The New York Times said: “This film’s authentic Tunisian origins and atmosphere are its best points – those and a pretty young woman who now calls herself Anouk.” Miss Anouk (if that’s what we should call her) is a melancholy but strong and docile young girl who recently made a rather impressive appearance in “The Lovers of Verona”, a French film. And now, as a young French woman residing in a somewhat isolated Tunisian town where things are happening during this photo, she continues to draw attention to herself.

“Modigliani du Montparnasse” (1958) by Jacques Becker constitutes for Aimée a springboard towards the main roles which will soon be hers.
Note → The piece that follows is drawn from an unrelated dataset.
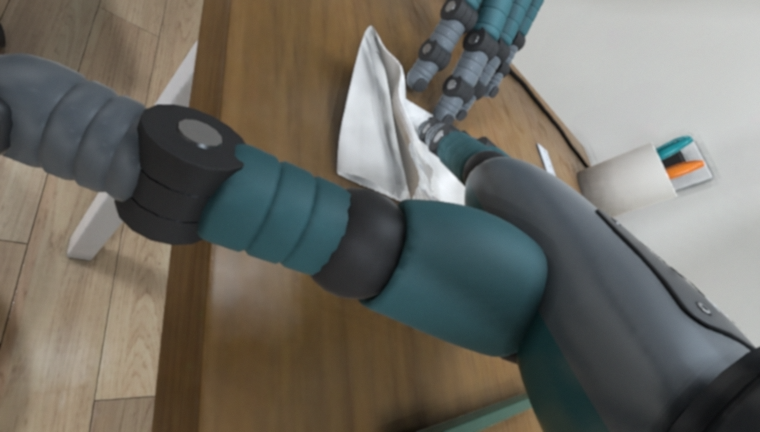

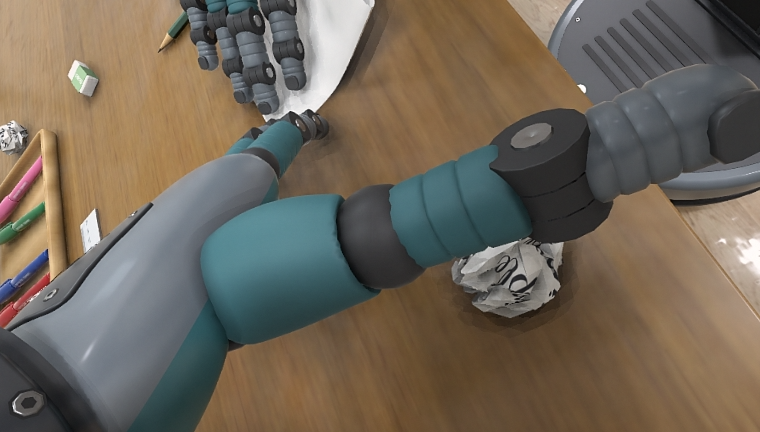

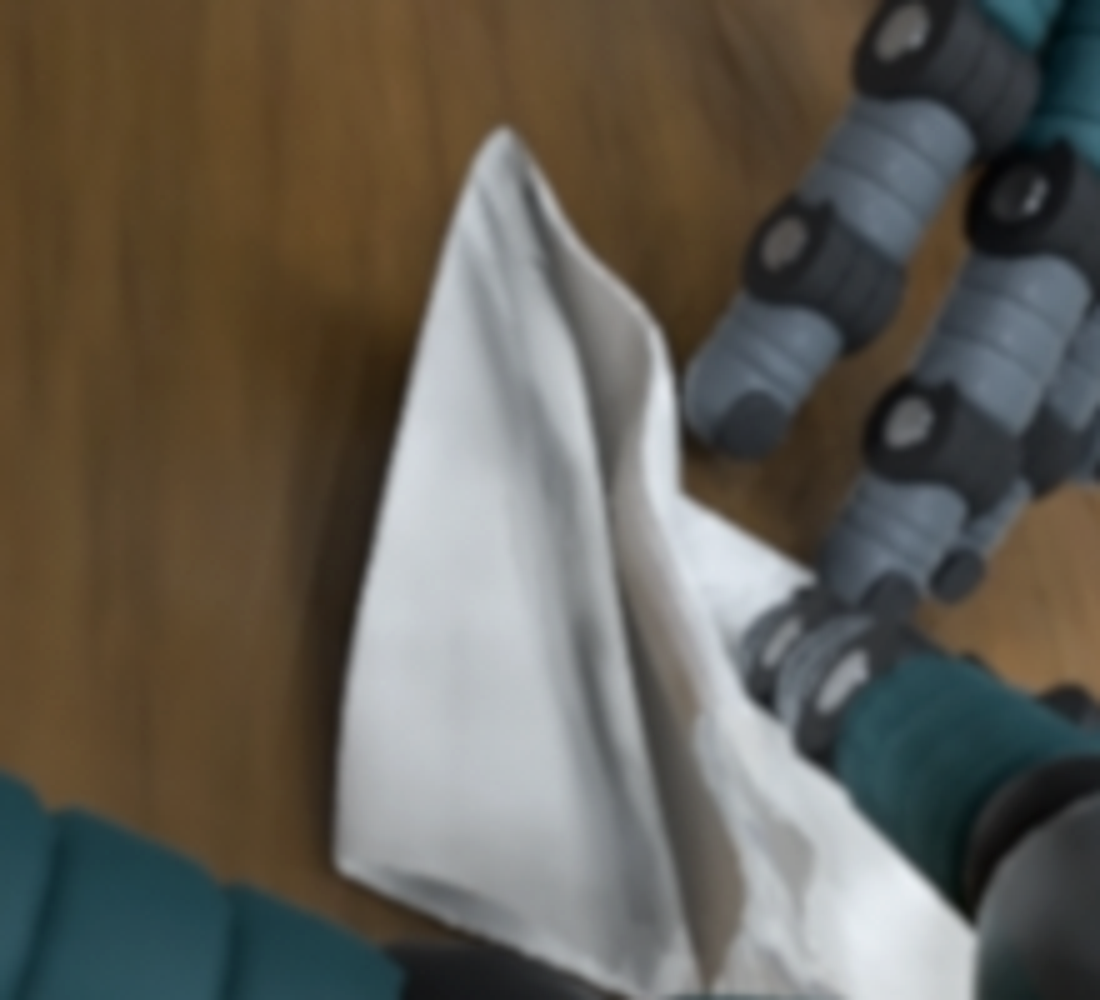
In this tragic biopic of the artist, she plays the role of Jeanne, an intelligent and wealthy woman passionate about art who provides emotional support to the frail and older Modigliani (played by Gérard Philipe).

Aimeé’s last film was Charlotte de Turckheim’s “Damn then!” in 2012.

She won an Honorary César at the French Césars in 2002, an Honorary Berlin Golden Bear at the Berlin Film Festival in 2003 and the Silver Medallion at Telluride in 2009.

Aiméé was married four times, the first to Edouard Zimmermann (1949-50), the second to Nikos Papatakis (1951-55), the third to Pierre Barouh (1966-69) and the last time to the actor Albert Finney (1970-78). ). All marriages ended in divorce.

She is survived by her daughter, Manuela Papatakis.